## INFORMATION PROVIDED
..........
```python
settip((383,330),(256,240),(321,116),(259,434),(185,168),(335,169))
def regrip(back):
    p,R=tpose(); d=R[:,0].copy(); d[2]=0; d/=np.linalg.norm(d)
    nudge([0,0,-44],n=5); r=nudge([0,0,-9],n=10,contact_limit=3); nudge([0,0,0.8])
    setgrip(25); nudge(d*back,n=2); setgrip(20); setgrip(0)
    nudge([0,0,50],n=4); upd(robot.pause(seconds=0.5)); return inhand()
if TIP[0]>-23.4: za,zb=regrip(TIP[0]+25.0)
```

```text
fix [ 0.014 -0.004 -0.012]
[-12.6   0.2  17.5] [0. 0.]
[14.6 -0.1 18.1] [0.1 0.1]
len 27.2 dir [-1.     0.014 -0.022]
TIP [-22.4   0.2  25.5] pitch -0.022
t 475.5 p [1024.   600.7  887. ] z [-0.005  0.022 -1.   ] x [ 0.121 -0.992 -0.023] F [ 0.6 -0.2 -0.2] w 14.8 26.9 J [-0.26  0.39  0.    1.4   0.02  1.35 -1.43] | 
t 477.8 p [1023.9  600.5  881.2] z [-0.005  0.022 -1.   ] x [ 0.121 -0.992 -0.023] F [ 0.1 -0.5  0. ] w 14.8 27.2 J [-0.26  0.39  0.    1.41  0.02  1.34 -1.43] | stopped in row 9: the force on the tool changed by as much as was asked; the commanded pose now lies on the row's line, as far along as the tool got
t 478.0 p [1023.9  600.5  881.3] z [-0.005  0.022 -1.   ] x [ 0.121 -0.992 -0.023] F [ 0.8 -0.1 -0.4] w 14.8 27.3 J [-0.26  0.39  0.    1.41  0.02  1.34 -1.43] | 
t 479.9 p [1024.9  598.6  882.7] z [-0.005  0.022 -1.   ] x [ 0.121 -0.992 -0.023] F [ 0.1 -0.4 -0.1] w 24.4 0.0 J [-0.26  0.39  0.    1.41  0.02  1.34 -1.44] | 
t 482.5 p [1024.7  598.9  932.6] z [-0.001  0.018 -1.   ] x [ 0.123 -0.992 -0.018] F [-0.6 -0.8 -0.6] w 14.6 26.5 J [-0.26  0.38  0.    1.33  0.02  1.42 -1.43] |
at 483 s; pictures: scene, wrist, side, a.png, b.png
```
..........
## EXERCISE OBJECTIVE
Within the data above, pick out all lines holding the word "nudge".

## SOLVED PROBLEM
    nudge([0,0,-44],n=5); r=nudge([0,0,-9],n=10,contact_limit=3); nudge([0,0,0.8])
    setgrip(25); nudge(d*back,n=2); setgrip(20); setgrip(0)
    nudge([0,0,50],n=4); upd(robot.pause(seconds=0.5)); return inhand()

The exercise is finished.